鍼灸マッサージ治療の基本は、東洋医学です。
経穴(ツボ)や経絡(経穴の通るルート)、そして東洋医学の考え方について、自分の復習もかねて、簡単にまとめてみました。
簡潔に、と言いましたが、現代医学が当たり前となっている私たちには馴染みのない言葉や考え方のため、頭が混乱するかと思います。
※ツボを使った施術は行っていません。
『気』、この言葉を聞いて頭に大きな「?」が浮かび、アレルギーを起こしてしまった鍼灸の学生は多くいると思います。なぜなら、アニメの世界(ドラゴンボール)でしか聞いたことがないからです。
そもそも、西洋医学と東洋医学は、ものさしが違うため、使う言葉も変わってきます。「あ~そういうものなんだな」と聞き流してもらっているうちに、なんとなく、話が見えてくるかと思います。
気=働き
宇宙の生成から生命現象に至るまで、すべて「気」を根底において理解、解釈する考え方
この世の中すべて、「気でできている」というのが東洋医学の基本です。
気が多すぎたり、少なすぎたりすることで、体調に異常をきたすので、それを整えましょう!というのが東洋医学です。
陰陽は「聞いたことある」という方もいらっしゃるかと思いますが、五行とは「なんだ?」と、また聞いたことのない単語が登場してきました。
陰陽五行論=陰陽論+五行説
陰陽論:日が当たるか当たらないかということから発生した考え方
教科書的には、『いっさいの現象は、すべて正と反の2つの面をもっているという考えた』と説明されますが、よくわかりません。
つまり、
世の中のものを2つに分けられますよ
例)+・-、男・女、上・下、暑い・寒い など
陰陽の盛衰・転化の例を四季で表したグラフです。
気温で考えるとわかりやすいかと思います。

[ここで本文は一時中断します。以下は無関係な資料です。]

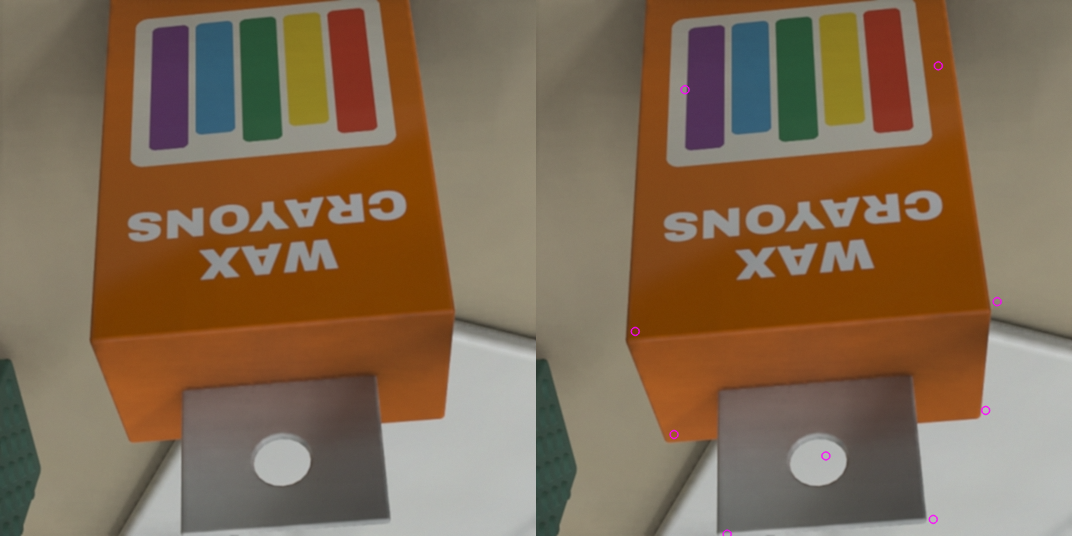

春から徐々に気温が温かくなり、夏至を迎えて、徐々に気温が下がっていきます。冬至に向かってどんどん気温が下がり、冬至を過ぎると、また気温が上がっていきます。
陰陽は、常に変動し、極まると転化し、反対側へ向かってきます。
これを図にしたものを太極図といいます。
五行とは、古代の中国人が生活に不可欠であった5つの物質「木・火・土・金・水」のこと。これらを応用し、世界の一切の事象をあてはめ、分類分けしました。
木 | 曲直 | 樹木の成長する姿 成長、のびのびした姿 |
火 | 炎上 | 火の温熱、上昇する姿 温熱、上昇の作用 |
土 | 稼穡(かしょく) | 播種、収穫 生化、継承、受納などの作用 |
金 | 従革(変革) | 清潔、粛降、収斂 |
水 | 潤下 | 滋潤、向下性 寒涼、滋潤、下へ事物を運ぶ作用 |
これらの5つの材質は、
水から木が生まれ、木から火が生まれるという相生(母子)関係
そして
水は火を抑えるという相克関係
をそれぞれ持っています。
この5つの特性ごとに季節や色、方角などを分類しています。
陰陽、そして五行の考え方を用いて、症状を分類し、治療方針を決定していきます。
十二支も五行で分類されています。
五臓六腑という言葉の五臓と六腑も東洋医学で用いられる言葉です。
はい。6個ずつあります。六臓六腑で考えられていますが、言葉としては五臓六腑ということが多いです。陰陽で2種に、五行論で5種に分けたのですが、作用の違い、説明のため、6種にしたのだと思います。
こういった部分から、余計に東洋医学に対する混乱が生じているのだと思います。
臓腑、そして臓、奇恒の腑の働きは以下の通りです。
そして東洋医学といえばツボ(経穴)と経絡です。
経絡とは、経脈+絡脈のことで、気血を巡らせ、人体の健全な生理活動を維持する働きがあります。
どういった原因で体調に異常をきたすのか、その原因を3つに大別しています。
外因と内因も五気、五情と5種に分けられ、それぞれが強く影響することで、体調に異常をきたすとみています。
東洋医学では、四診法という方法を用いて証を立て、治療方法を決定しています。
音や匂い、脈の状態、舌や肌の状態を五行から分類していきます。
以上、東洋医学について簡単にまとめてみました。
実際に東洋医学的な治療(経絡治療など)を実践するには、もっと細かな知識や技術が必要になりますが、何が原因で気の流れがおかしくなっているのかを探していきます。
現代医学、西洋医学の考え方が身についているため、なかなか頭に入りにくい部分はありますが、私たちの生活に溶け込んでいる部分もあります。
※当治療室では、解剖学に基づいたTP(トリガーポイント)鍼治療を行っており、経絡治療などの東洋医学的な治療は行っておりません。